Efficient Use of Bi-orthogonal Wavelet Transform for Cardiac Signals

Abstract

n the detection of various cardiac abnormalities the ECG finds its importance. ECG signal de-noising process in an embedded platform is a challenge which has to deal with several issues. Noise reduction in low amplitude ECG signals by various de-noising techniques is an important task of biomedical science. ECG signals are very low frequency signals of about 0.5Hz-100Hz. There are various types of artifacts which get added in ECG signals and change the original signal features, therefore there is a need of removal of these artifacts from the original ECG signal. The noises that commonly disturb the basic electrocardiogram signal are power line interference (PLI), electrode contact noise, motion artifacts, electromyography (EMG) noise and instrumentation noise.
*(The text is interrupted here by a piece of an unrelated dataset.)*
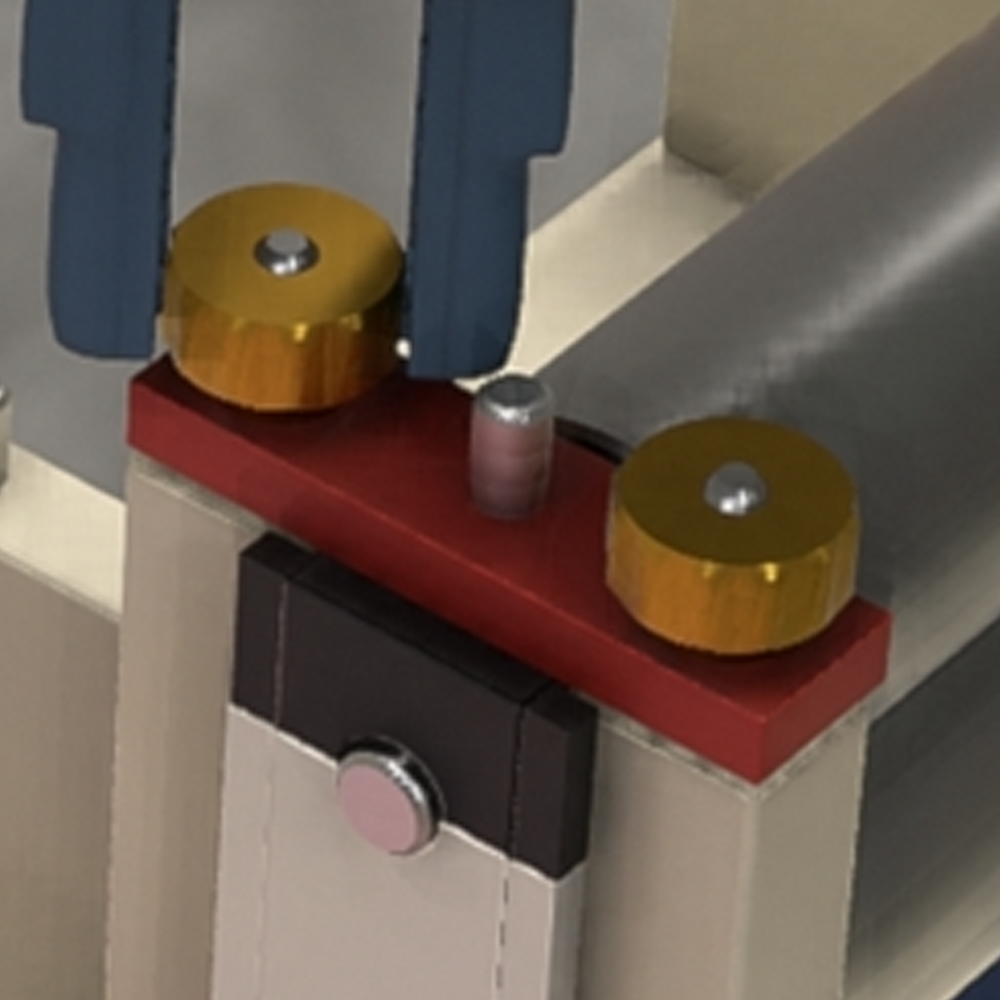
These noises can be classified according to their frequency content. In this paper, the wavelet transform based approach for removing noise is used. In this paper, the discrete wavelet transform (DWT) at level 8 was applied to noisy ECG signals and decomposition of these ECG signals was performed. After removal of noise component using thresholding technique, decomposed signal is again reconstructed using Inverse discrete wavelet transform (IDWT). Here for de-noising the ECG signal, bi-orthogonal wavelet transform is used and the most efficient idea for noise removal process is concluded with this wavelet transform. The simulation has been done in MATLAB environment with the help of SIMULINK. The experiments are carried out on MIT-BIH database. Performance analysis was performed by evaluating Mean Square Error (MSE), Signal-to-noise ratio (SNR), Peak Signal-to-noise ratio (PSNR) and visual inspection over the de-noised signal from each algorithm.